20. It appears from a combined reading of the copies of khatauni istemal of the concerned mauza Exts. D-7 and D-8 that these khataunies were prepared sometime in the years 1983-84. The copy of khatauni Ex. D-7 shows 'gair mumkin abadi' on one kanal of the land Khasra No. 1337 whereas the remaining five kanals of land is shown as 'banzar kadim'. Regarding land Khasra No. 1338 the entries are 'gair mumkin abadi' on an area of 17 marlas and remaining one kanal three marlas are shown as 'varani'. Similarly, Khasra No. 1339 is 'gair mumkin abadi' to the extent of three kanal 17 marlas and the remaining portion thereof is shown as 'varani' to the extent of 13 marlas. Land Khasra No. 1340 as a whole is shown as 'banzar kadim'. Thus, from a reading of the aforesaid entries what becomes clear is that sometimes in the year 1977-78 after the vesting of the suit land in the State the plaintiffs started encroaching upon the suit land by constructing structure thereon at different times and by breaking up certain parts of the suit land at different times.

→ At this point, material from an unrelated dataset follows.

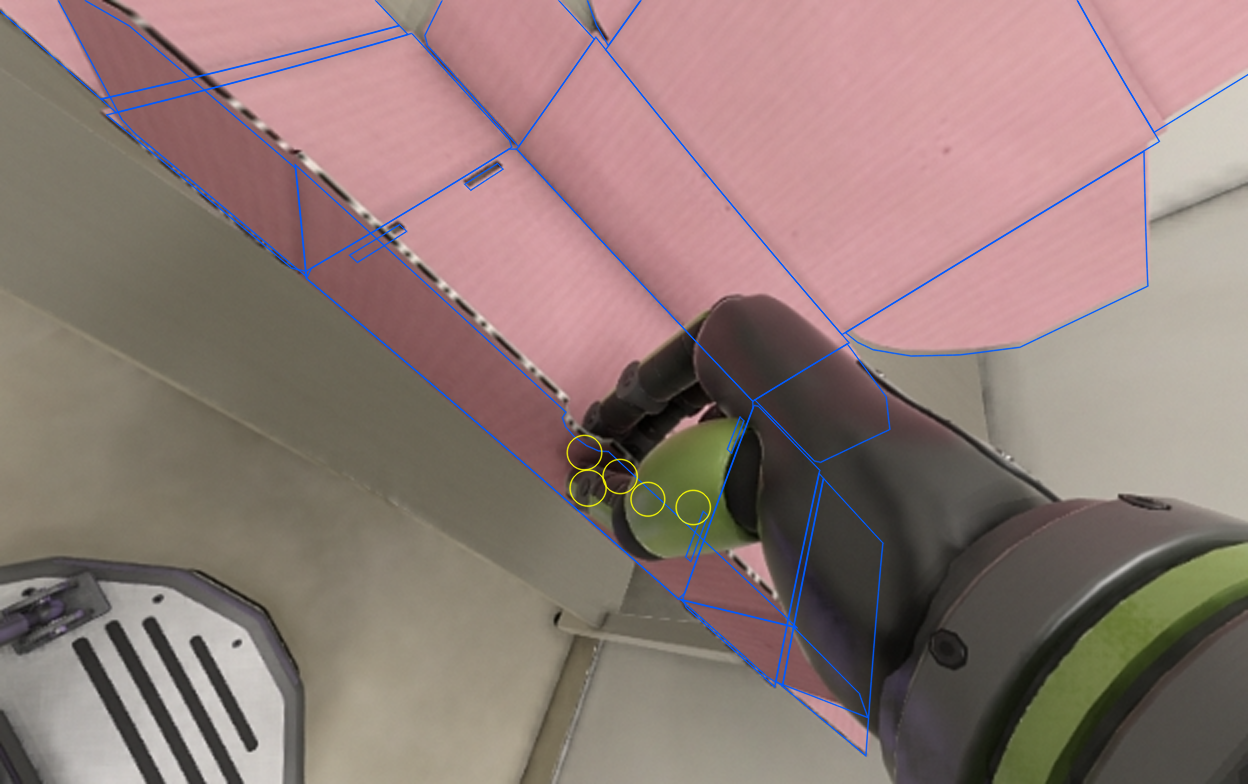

21. The above discussion leads me to the conclusion that the plaintiffs were not in po ssession of the suit land in any capacity whatsoever at the time when the suit land was declared surplus area and vested as such in the State Government. Therefore, the provisions of Section 12 of the H.P. Ceiling on Land Holdings Act will not be applicable in the present case to dispossess the plaintiffs from the suit land but having encroached upon the suit land after it stood vested in the State Government they could be lawfully evicted/ ejected from the suit land under the provisions of Section 163 of the H.P. Land Revenue Act.
22. As a result the order of Assistant Collector, IInd Grade, directing eviction of the plaintiffs-appellants from the suit land in exercise of the powers under Section 163 of the H.P. Land Revenue Act cannot be said to be illegal and void.
23. Therefore, the appeal being devoid of any merit and substance is dismissed. Costs of the appeal on parties.